Saturday, October 17, 2009

Public Service Announcement: You have an immune system

As some of you might know: you have an immune system. In fact, you have an adaptive, extraordinarily intricate and complex immune system that evolved over hundreds of millions of years because there are innumerable tiny predators (bacteria, viruses, etc.) that, in effect, want to eat you. And, as anyone with immunodeficiency (whether innate or acquired) can attest, the immune system is almost always effective and, without it, you'd be in serious trouble. Even people with functional immune systems do get sick, of course, and this happens for several reasons, including that it just needs time to adapt (by evolving responses to novel infections) or because the system simply can't deal with the infection.

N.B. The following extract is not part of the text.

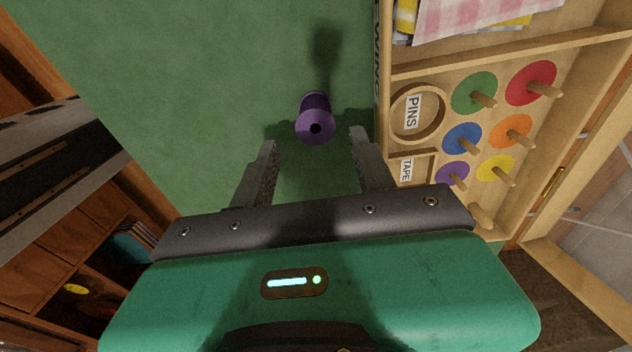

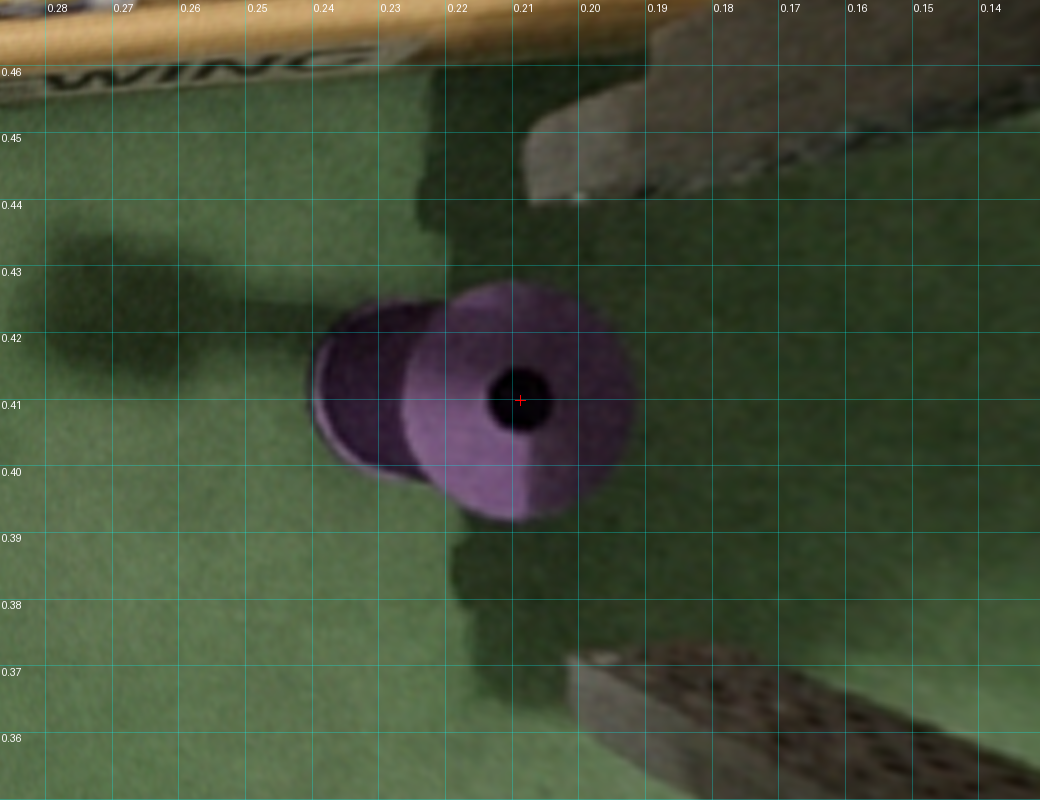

Why bring this up? Doesn't everybody know this? Well, I'd hope so, but many people effectively deny that they have an immune system when they claim something along the lines of 'I took medicine X, I got better, therefore I got better because I took medicine X'. My point is just this: you simply can't know whether you got better because of your immune system or because of X. Your immune system is really good at it's job - not perfect, of course, but damn good (see immunodeficiency again). And since it's adaptive - in a quite literal sense it evolves ways to deal with new infections - when you get sick and then better, it might be because you took medicine or because your immune system found an effective response (or both, or neither). But in an individual case you simply can't know. Concluding you got better just because of taking medicine - i.e. saying without taking it you wouldn't have gotten better - is an instance of the post hoc ergo propter hoc logical fallacy. That is, you're saying just because Z happened after X, it must be the case that X caused Z to happen. But of course this doesn't follow: Z (getting better) might have nothing to do with X (taking medicine) because X could just have been incidental, the real cause of Z might have been P (your immune system) or Q (the placebo effect) or something different. In general, the only - and I do mean only - way to decide in a rational way whether some treatment is effective or not is to do science: that is, do a properly designed, large-scale, double-blind randomized clinical controlled-trail.

Saying you got better just because sometime earlier you had taken medicine, then, is in effect to deny you have an immune system. Which is dumb. Take home message: (1) Thou shalt not rely on anecdotal evidence and (2) Thou shalt rely on evidence-based medicine (or, better yet, a variant known as science-based medicine).